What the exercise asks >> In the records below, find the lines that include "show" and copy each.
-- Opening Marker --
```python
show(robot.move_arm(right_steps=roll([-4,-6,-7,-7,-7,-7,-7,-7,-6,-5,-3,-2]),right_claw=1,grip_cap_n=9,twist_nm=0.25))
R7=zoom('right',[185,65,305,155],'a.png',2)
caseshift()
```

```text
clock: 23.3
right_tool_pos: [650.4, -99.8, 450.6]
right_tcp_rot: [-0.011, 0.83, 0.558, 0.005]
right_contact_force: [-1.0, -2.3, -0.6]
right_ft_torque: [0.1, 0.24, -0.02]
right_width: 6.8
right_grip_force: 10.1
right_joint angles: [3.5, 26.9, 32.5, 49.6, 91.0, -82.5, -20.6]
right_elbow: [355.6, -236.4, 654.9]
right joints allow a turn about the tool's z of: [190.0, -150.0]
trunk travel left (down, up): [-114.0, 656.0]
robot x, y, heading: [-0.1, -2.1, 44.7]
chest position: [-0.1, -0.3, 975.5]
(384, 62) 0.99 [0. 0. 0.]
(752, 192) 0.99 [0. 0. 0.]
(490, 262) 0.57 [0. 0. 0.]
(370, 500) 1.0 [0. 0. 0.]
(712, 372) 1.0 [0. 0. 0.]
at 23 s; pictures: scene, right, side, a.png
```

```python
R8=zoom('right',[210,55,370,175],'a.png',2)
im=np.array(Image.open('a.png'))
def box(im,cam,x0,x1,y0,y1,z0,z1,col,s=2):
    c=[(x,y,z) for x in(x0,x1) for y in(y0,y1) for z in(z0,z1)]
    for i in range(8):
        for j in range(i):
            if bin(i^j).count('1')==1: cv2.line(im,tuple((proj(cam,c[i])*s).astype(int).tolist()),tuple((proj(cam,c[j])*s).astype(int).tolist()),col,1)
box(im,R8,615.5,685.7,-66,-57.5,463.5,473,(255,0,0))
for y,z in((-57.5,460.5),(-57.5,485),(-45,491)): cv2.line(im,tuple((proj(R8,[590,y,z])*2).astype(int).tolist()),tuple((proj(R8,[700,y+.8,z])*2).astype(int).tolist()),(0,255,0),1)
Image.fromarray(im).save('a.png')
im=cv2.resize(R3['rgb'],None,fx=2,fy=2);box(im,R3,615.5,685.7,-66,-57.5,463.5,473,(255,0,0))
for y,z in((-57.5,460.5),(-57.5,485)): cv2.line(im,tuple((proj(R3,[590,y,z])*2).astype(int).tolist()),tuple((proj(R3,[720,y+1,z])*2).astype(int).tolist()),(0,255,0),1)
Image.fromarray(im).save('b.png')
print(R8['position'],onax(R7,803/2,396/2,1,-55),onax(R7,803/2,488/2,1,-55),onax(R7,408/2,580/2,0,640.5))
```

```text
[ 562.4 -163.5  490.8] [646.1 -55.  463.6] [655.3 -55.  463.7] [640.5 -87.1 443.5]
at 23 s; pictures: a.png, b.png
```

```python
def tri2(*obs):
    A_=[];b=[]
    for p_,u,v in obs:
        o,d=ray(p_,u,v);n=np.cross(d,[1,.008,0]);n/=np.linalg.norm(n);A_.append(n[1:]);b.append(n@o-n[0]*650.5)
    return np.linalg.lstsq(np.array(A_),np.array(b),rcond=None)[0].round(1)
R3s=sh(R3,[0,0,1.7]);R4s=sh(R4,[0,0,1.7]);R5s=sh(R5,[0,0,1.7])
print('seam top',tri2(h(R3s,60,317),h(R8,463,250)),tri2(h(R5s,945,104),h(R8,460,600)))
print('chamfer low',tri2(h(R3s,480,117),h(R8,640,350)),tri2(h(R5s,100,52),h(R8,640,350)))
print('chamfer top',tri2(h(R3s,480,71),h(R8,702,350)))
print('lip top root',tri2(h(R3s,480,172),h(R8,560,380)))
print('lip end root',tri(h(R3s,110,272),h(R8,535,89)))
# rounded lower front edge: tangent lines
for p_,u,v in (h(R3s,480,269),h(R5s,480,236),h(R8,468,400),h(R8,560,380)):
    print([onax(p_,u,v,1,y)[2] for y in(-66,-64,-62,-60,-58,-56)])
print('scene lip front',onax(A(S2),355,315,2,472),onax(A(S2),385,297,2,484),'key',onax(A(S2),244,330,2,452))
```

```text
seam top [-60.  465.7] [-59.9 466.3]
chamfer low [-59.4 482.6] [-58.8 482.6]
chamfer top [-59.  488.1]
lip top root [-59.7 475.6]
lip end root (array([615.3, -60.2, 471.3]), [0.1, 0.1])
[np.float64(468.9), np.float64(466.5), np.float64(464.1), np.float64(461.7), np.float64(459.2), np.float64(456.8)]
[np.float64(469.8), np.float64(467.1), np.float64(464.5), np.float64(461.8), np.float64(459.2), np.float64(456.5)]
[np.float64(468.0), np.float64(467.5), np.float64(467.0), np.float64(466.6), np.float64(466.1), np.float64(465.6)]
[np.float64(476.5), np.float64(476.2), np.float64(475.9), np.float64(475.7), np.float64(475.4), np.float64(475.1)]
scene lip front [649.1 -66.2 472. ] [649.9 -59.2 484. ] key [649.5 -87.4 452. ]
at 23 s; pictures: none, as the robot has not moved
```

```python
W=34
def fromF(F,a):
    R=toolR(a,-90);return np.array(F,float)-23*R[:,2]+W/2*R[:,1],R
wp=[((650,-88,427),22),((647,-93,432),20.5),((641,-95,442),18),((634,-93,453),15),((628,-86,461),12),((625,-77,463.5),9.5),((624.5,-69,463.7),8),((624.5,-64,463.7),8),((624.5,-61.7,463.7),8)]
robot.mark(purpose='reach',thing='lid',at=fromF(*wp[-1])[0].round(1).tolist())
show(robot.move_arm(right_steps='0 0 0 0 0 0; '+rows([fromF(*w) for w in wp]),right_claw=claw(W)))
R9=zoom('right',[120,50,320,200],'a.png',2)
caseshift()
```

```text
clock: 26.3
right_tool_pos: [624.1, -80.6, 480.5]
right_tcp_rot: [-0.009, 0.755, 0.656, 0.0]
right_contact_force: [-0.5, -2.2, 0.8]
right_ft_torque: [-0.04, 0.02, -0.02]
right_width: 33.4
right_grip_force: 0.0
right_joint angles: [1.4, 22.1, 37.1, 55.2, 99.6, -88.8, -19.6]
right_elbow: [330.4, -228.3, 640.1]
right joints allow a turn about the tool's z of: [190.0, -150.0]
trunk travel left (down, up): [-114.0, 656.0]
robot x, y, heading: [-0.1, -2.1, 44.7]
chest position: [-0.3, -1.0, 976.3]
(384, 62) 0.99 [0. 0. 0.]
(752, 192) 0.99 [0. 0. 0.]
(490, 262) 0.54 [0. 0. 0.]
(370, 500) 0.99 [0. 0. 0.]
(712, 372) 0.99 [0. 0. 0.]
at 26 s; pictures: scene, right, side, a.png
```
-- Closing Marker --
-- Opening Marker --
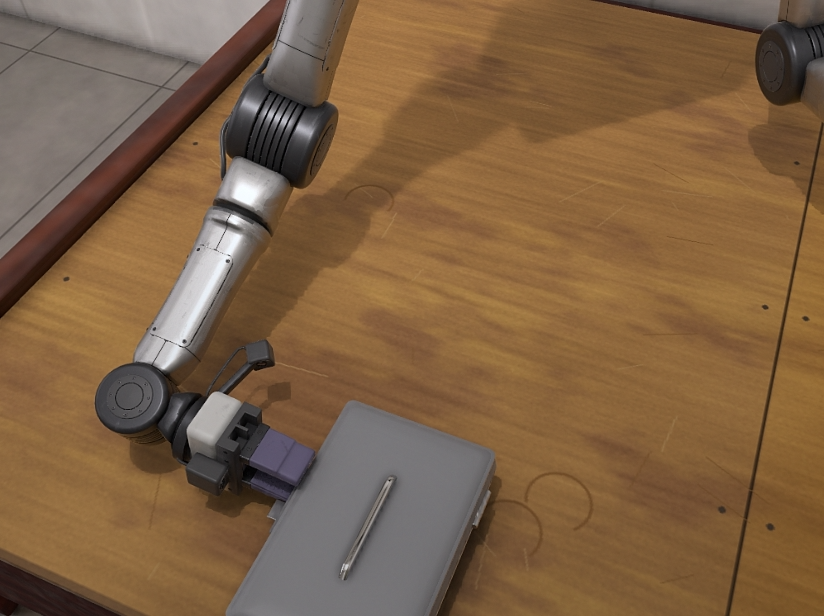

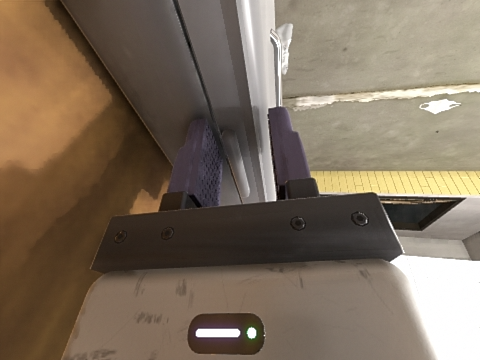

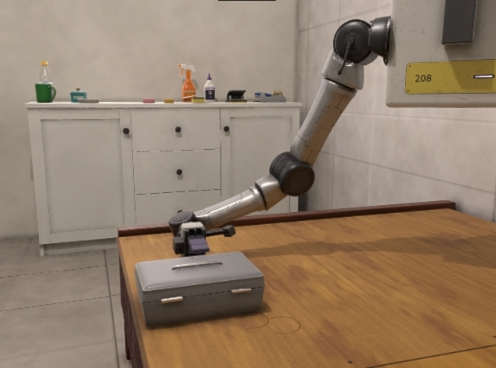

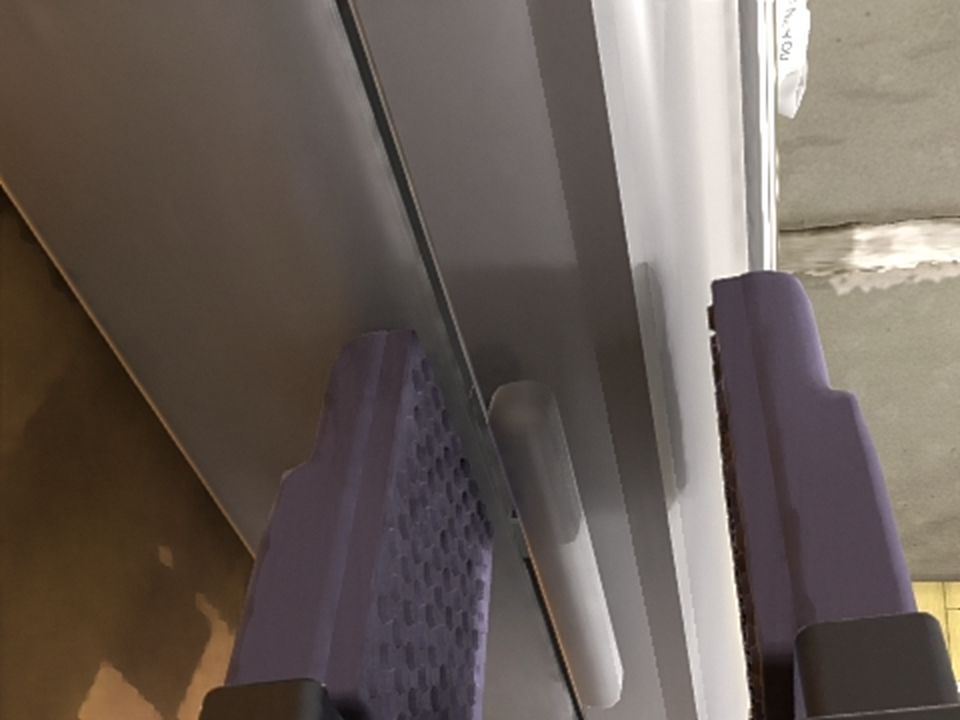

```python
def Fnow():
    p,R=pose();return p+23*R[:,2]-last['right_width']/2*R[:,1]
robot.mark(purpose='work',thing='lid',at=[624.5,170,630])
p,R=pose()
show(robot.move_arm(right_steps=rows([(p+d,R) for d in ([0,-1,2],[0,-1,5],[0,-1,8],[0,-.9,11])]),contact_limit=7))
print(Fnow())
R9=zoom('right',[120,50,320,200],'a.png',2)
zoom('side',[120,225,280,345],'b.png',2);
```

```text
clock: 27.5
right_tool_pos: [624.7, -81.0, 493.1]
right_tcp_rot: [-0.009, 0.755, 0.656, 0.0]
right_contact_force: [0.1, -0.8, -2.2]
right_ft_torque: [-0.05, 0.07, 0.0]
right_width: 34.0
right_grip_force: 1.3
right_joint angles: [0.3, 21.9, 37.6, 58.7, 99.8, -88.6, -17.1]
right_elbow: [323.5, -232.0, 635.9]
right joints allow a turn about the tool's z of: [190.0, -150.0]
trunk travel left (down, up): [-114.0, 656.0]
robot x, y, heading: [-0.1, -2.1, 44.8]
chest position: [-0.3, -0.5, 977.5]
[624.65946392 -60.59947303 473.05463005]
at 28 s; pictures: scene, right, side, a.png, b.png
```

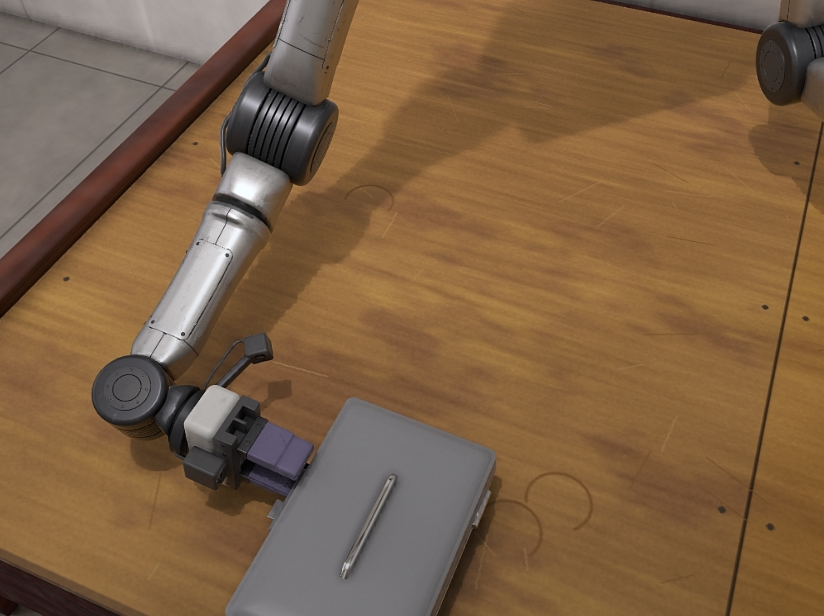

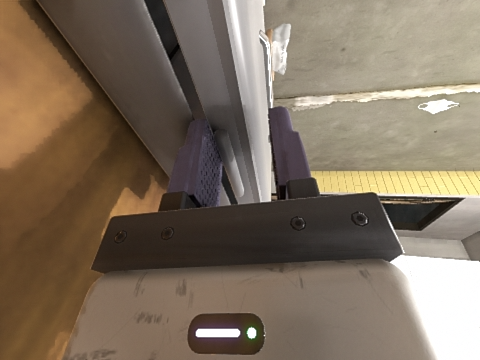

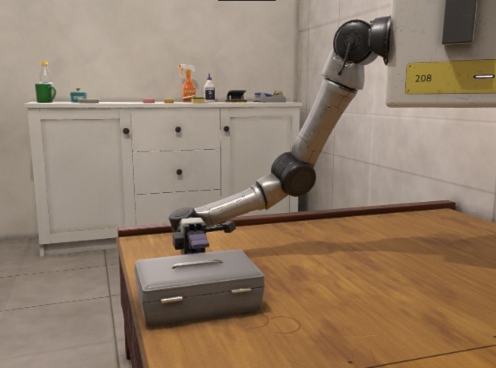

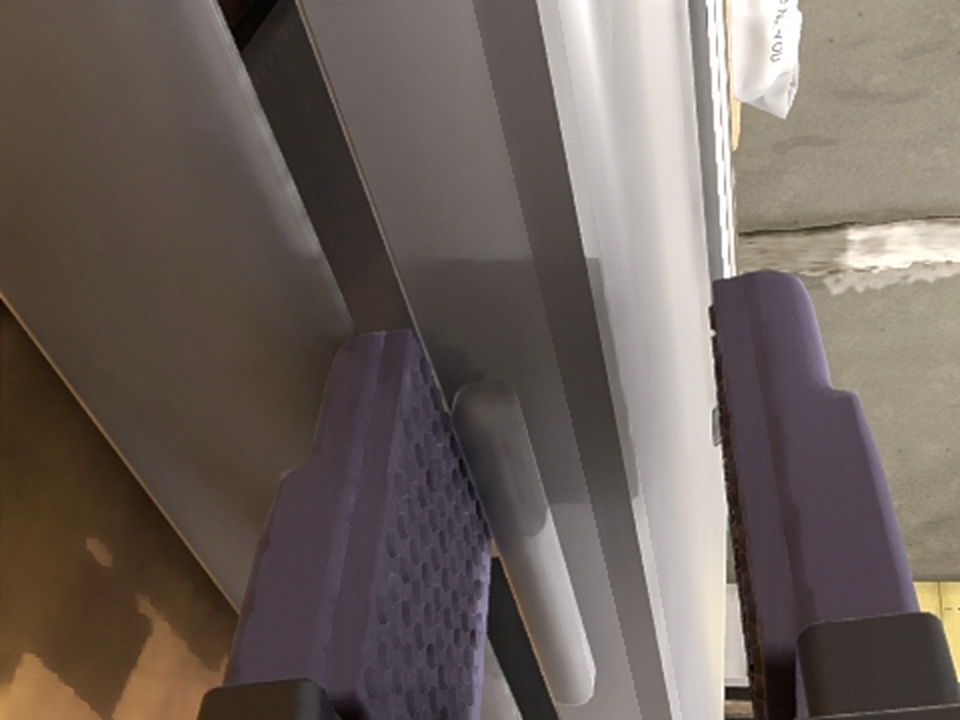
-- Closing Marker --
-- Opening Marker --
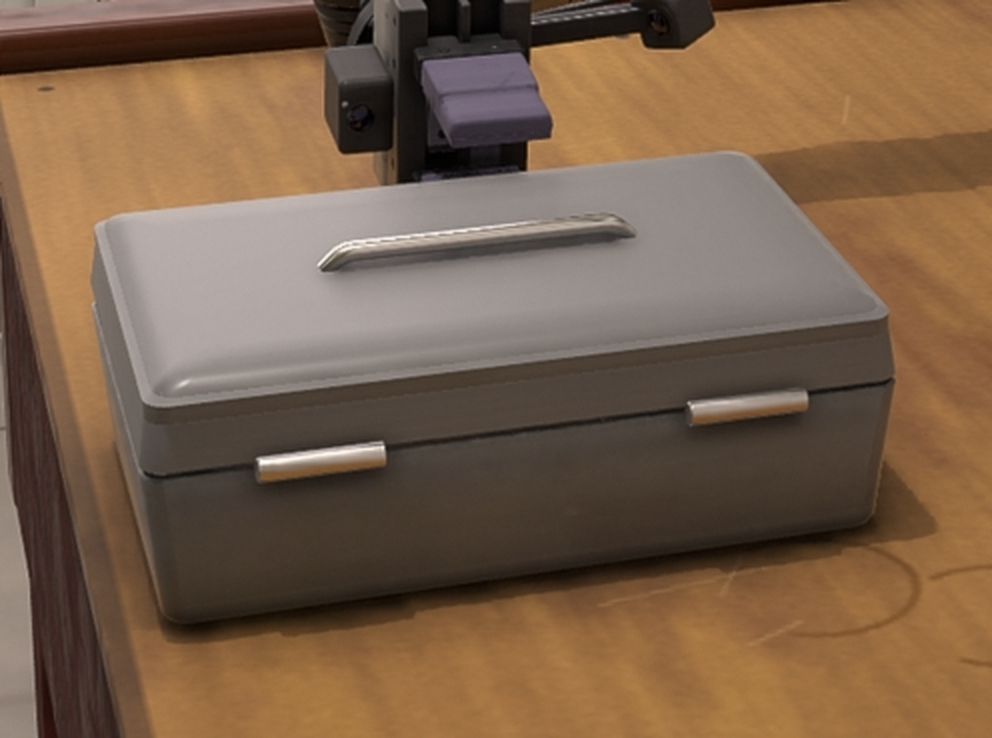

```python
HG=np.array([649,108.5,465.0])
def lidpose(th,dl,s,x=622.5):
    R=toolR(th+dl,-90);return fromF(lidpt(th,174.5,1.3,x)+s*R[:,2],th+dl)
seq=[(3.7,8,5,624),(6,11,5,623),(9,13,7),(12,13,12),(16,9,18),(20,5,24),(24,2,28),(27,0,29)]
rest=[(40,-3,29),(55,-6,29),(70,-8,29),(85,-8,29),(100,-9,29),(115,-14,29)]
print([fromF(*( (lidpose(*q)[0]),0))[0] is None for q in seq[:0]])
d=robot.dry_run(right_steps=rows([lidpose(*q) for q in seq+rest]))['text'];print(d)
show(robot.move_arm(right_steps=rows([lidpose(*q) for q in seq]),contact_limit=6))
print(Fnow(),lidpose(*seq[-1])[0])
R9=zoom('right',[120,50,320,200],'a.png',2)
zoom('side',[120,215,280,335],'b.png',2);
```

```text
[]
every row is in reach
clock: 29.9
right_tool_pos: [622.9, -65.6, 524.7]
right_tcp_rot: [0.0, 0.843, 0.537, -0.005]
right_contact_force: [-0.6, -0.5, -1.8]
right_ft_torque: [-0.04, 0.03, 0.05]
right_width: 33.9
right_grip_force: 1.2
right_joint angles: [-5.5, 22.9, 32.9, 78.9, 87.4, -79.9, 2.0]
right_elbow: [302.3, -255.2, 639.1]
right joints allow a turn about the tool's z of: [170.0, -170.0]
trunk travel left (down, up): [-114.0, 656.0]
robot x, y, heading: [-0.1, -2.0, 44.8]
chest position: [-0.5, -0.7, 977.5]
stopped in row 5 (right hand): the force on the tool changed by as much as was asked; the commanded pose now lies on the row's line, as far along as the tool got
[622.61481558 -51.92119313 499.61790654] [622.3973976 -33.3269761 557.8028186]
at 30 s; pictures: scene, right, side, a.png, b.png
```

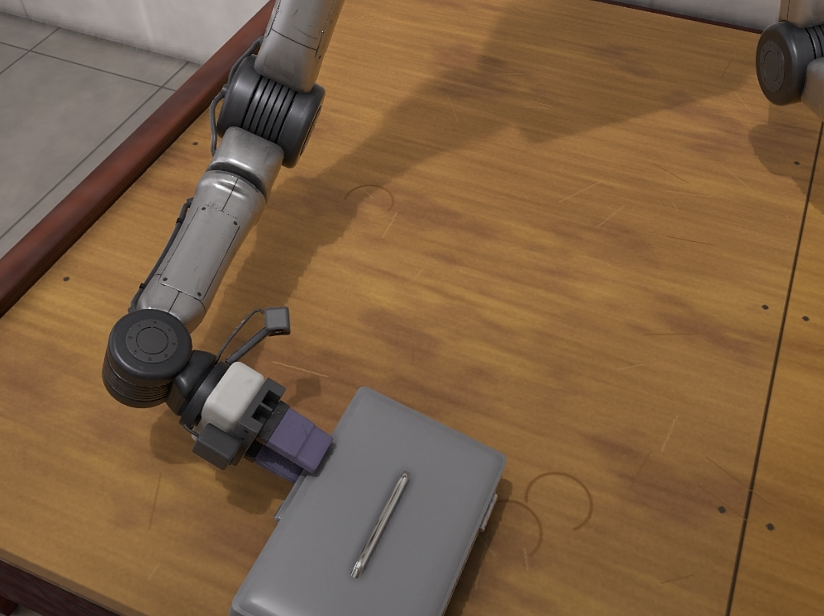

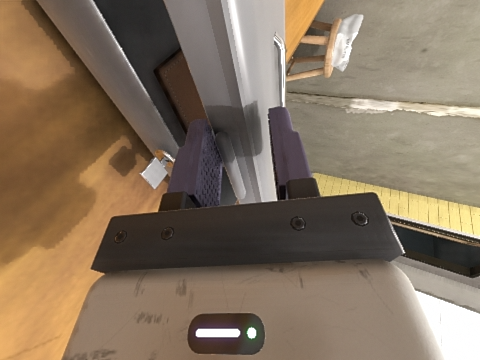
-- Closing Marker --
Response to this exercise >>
show(robot.move_arm(right_steps=roll([-4,-6,-7,-7,-7,-7,-7,-7,-6,-5,-3,-2]),right_claw=1,grip_cap_n=9,twist_nm=0.25))
show(robot.move_arm(right_steps='0 0 0 0 0 0; '+rows([fromF(*w) for w in wp]),right_claw=claw(W)))
show(robot.move_arm(right_steps=rows([(p+d,R) for d in ([0,-1,2],[0,-1,5],[0,-1,8],[0,-.9,11])]),contact_limit=7))
show(robot.move_arm(right_steps=rows([lidpose(*q) for q in seq]),contact_limit=6))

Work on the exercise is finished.